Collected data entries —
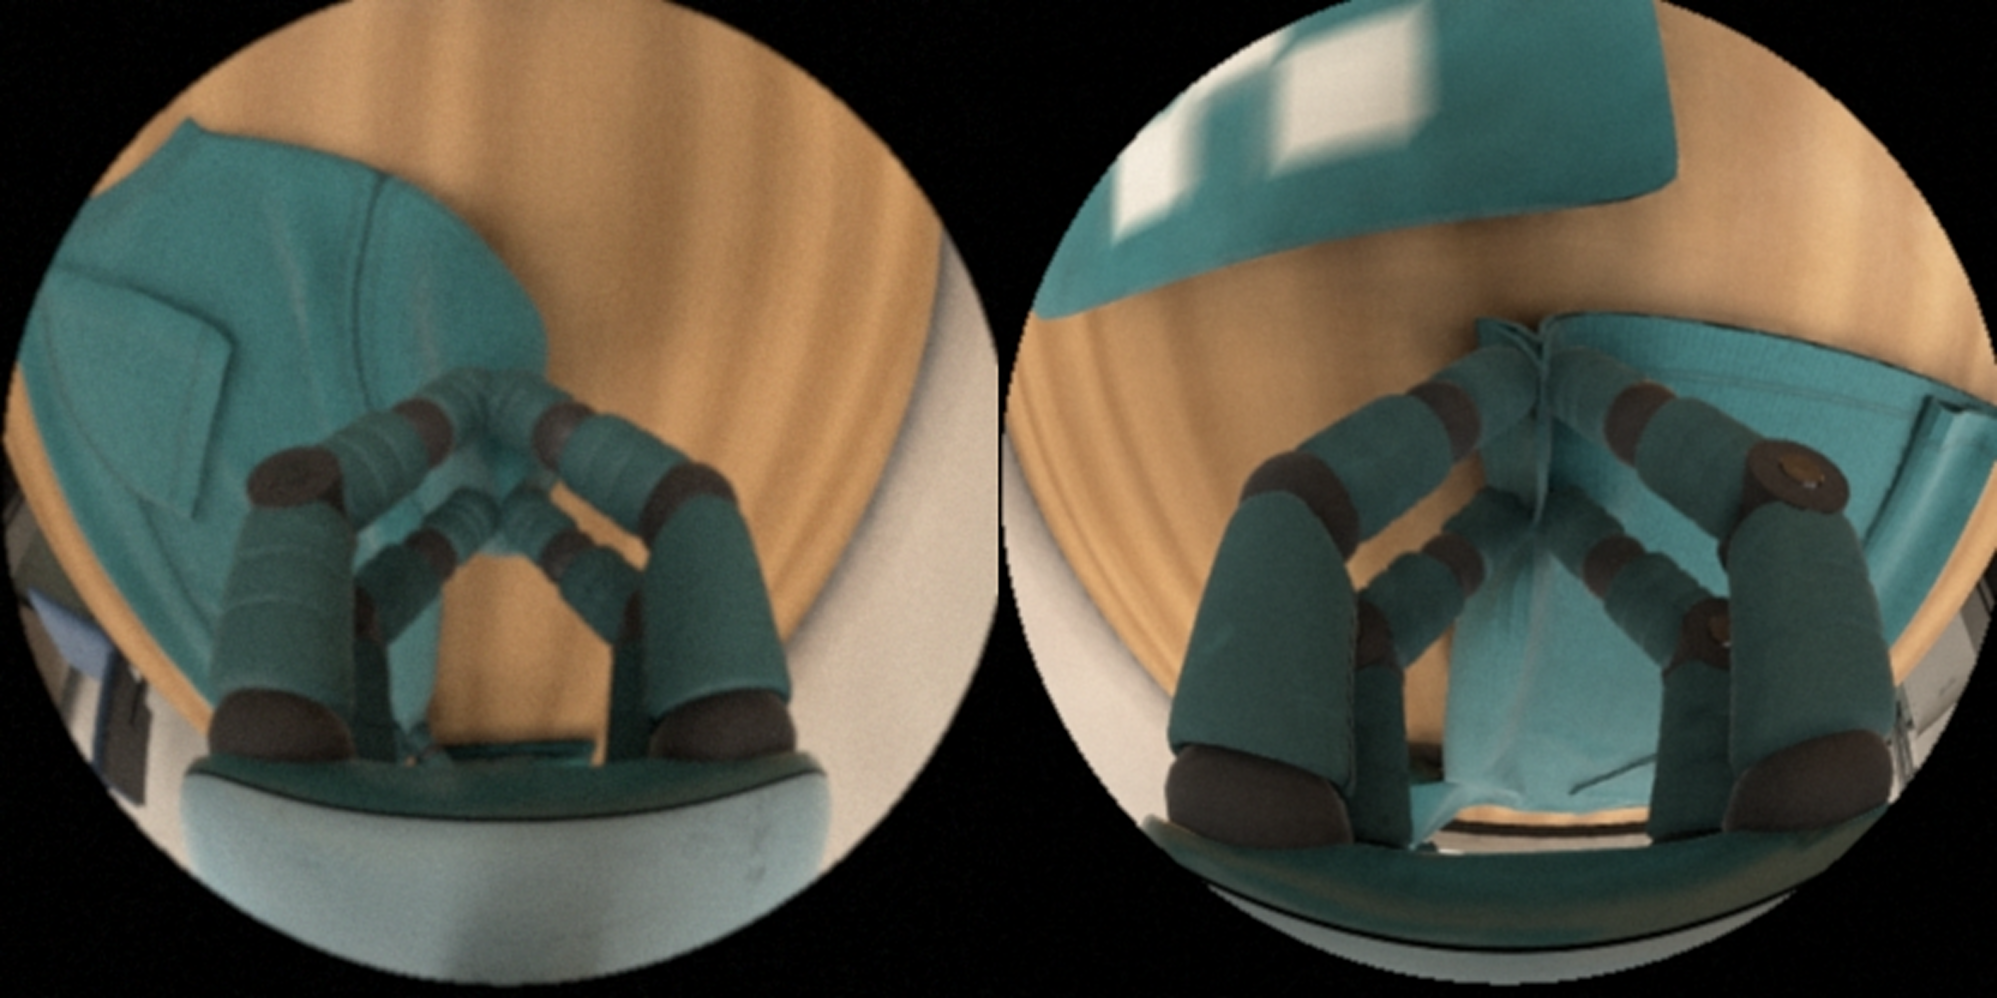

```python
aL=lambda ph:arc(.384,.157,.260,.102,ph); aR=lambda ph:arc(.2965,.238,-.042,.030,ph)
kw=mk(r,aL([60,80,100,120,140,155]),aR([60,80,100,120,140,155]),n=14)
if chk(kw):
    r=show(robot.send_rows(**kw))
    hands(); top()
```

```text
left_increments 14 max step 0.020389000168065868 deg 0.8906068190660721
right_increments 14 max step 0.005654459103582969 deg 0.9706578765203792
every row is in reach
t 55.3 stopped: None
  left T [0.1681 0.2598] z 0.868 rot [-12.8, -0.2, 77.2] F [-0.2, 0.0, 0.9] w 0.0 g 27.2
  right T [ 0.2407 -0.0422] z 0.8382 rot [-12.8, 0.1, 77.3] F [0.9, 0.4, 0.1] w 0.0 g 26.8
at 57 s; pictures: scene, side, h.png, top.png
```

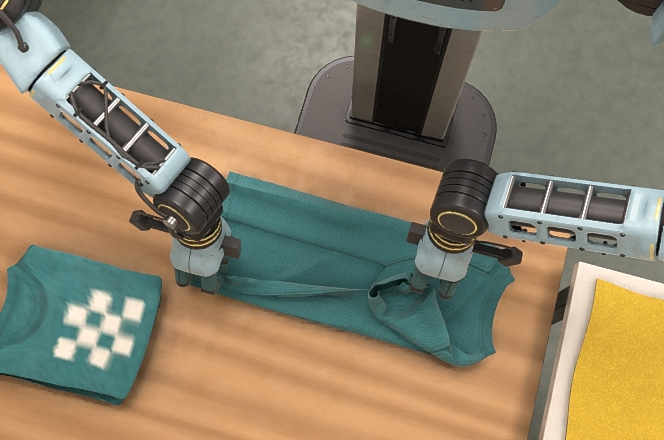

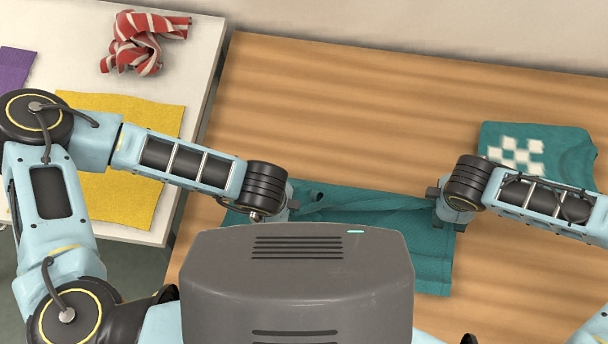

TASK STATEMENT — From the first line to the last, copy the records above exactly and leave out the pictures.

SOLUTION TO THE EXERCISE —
```python
aL=lambda ph:arc(.384,.157,.260,.102,ph); aR=lambda ph:arc(.2965,.238,-.042,.030,ph)
kw=mk(r,aL([60,80,100,120,140,155]),aR([60,80,100,120,140,155]),n=14)
if chk(kw):
    r=show(robot.send_rows(**kw))
    hands(); top()
```

```text
left_increments 14 max step 0.020389000168065868 deg 0.8906068190660721
right_increments 14 max step 0.005654459103582969 deg 0.9706578765203792
every row is in reach
t 55.3 stopped: None
  left T [0.1681 0.2598] z 0.868 rot [-12.8, -0.2, 77.2] F [-0.2, 0.0, 0.9] w 0.0 g 27.2
  right T [ 0.2407 -0.0422] z 0.8382 rot [-12.8, 0.1, 77.3] F [0.9, 0.4, 0.1] w 0.0 g 26.8
at 57 s; pictures: scene, side, h.png, top.png
```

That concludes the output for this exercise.